I am enjoying living so much right now I could jump out of my RAW Skin!!
The pleasure I feel inside of my heart when I take more than a few moments to prepare something I know my body will love and enjoy is indescribable.
Such is the pleasure of living a lifestyle ‘connected’ to the very essence of light and being – taking in those wonderful phytonutrients from plant life which has grown to be ‘of service to me’.
I am grateful for the growing depth of my relationship with not just the plants I take into my body but with all things as the DNA of the plant life reactivates my own memories of being happy, joyous and complete.
Beetroot is an old favourite with us Antipodeans. I understand Australia is the only place in the world where you can buy a hamburger which contains this beautiful vegetable.
NOW… you can have a flatbread sandwich without the toxic old world ingredients.

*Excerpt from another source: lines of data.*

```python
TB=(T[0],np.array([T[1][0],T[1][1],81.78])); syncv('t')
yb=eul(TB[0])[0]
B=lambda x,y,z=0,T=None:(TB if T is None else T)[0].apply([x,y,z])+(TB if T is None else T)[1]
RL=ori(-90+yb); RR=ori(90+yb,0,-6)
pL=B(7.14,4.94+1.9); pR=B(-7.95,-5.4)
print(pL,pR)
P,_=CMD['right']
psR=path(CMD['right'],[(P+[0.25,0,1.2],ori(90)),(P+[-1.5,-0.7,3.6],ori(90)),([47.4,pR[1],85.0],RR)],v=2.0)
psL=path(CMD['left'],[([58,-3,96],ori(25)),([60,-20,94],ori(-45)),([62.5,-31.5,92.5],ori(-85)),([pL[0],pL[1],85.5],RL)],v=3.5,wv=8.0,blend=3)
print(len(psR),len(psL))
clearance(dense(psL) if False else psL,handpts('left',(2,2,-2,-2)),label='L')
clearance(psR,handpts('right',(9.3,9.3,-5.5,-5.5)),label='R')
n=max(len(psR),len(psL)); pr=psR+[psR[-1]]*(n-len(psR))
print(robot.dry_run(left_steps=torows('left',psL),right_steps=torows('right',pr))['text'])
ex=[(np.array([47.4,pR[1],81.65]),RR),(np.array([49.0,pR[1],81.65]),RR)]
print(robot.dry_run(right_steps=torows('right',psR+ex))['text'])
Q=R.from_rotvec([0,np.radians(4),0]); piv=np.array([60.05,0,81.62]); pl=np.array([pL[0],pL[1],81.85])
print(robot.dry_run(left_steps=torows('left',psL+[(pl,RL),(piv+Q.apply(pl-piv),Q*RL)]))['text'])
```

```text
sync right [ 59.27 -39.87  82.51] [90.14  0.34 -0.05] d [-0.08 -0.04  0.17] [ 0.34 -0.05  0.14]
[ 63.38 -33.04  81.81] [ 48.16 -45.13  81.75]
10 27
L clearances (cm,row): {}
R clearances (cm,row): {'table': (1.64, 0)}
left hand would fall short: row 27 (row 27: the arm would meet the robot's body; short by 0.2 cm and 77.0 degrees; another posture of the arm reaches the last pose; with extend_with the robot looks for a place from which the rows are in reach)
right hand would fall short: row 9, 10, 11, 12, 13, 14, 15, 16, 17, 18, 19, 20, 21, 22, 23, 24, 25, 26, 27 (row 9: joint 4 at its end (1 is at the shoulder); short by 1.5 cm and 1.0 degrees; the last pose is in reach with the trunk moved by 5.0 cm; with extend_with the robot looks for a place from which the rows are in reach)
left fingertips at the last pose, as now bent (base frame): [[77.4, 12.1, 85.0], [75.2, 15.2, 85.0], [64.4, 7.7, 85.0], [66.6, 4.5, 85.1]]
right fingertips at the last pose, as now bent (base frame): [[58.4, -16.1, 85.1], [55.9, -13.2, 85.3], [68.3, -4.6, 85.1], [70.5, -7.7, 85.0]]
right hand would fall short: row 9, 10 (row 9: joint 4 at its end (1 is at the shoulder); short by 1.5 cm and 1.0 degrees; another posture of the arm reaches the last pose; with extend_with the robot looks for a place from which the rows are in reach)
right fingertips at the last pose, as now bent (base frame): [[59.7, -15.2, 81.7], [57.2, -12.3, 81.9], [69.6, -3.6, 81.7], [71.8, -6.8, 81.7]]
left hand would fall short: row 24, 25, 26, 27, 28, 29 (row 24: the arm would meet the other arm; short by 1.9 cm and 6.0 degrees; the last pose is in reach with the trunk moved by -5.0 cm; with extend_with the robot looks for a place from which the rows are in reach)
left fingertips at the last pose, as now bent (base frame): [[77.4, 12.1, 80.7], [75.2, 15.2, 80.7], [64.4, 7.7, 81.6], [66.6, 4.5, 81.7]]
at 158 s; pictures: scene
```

This has been described by one eater as a ‘smorgasbord of amazing flavours and textures’ – she was, after all, responsible for the bread with some over-the-shoulder assistance from moi. Thank you Clare Darwish who threw a completely different light onto the old Scottish favourite of ‘bland oatmeal cakes’. She didn’t want this experience to end and for the both of us it was the first time we said ‘ we could do that all over again’- it was that tasty and sweet. The plate of life was licked clean!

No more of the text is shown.